You always need to "bridge" the content by an user interaction that approves the operation and therefor the browser will request you to choose a location for the file by popping up a dialog to make the user aware of that the browser tries to deliver content to be saved (see demo below).
Invoking save dialogs
Here are a couple of other possibilities to enable download.
If a link for example under the image is ok then you can do:
/// create an anchor/link (or use an existing)
var lnk = document.createElement('a');
/// set your image as data-uri link
lnk.href = canvas.toDataURL();
/// and the key, when user click image will be downloaded
lnk.download = 'filename.png';
/// add lnk to DOM, here after the canvas
canvas.parentElement.appendChild(lnk);
The download attribute is a new HTML5 feature. Instead of "navigating" to this location the browser will show a save dialog instead and let the user save its content to disk.
You can also automate the whole clicking feature by generating an event for it.
For example:
function download(canvas, filename) {
if (typeof filename !== 'string' || filename.trim().length === 0)
filename = 'Untitled';
var lnk = document.createElement('a'),
e;
lnk.download = filename;
lnk.href = canvas.toDataURL();
if (document.createEvent) {
e = document.createEvent("MouseEvents");
e.initMouseEvent('click', true, true, window,
0, 0, 0, 0, 0, false, false,
false, false, 0, null);
/// send event
lnk.dispatchEvent(e);
} else if (lnk.fireEvent) {
lnk.fireEvent("onclick");
}
}
Saving to server
You can always go by the step of saving the file to a server. However, you will also have to go through the save dialog step when retrieving the file from server (the dialog).
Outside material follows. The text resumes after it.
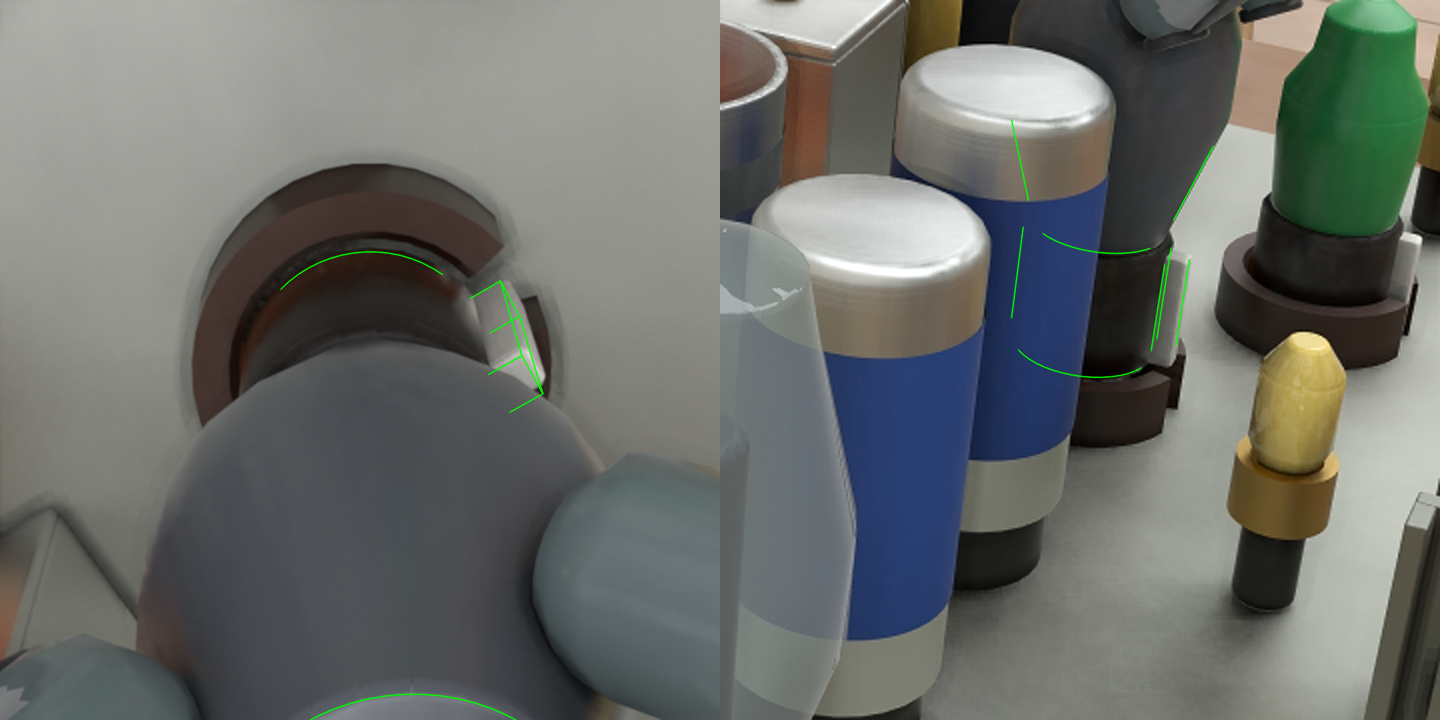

If you want to store the file only to be shown in the browser this is perfect.
There are various ways to do this (there are many solutions on SO for this).
Local storage
And a different option is to store the file in the browser's local storage. You have Web Storage, however this is very limited (typically between 2.5 - 5 mb) and considering that each char stored takes two bytes the actual storage is just half of that (it can only store strings such as the data-uri and data-uris is about 33% larger than the original file). But if you save small icons, sprites etc. this might do.
In addition you can use Indexed DB (and the now deprectaed Web SQL) which can store larger data and you can also request user's permission to store x mb of dat.
The same goes with File API (which is currently only implemented in Chrome). This acts more like a file system and is intended to store huge files.
These might seem more complex if you are not familiar with them, but I mention them as possible options as these also saves you bandwidth communicating with a server and you move the "burden" to the client instead of the server.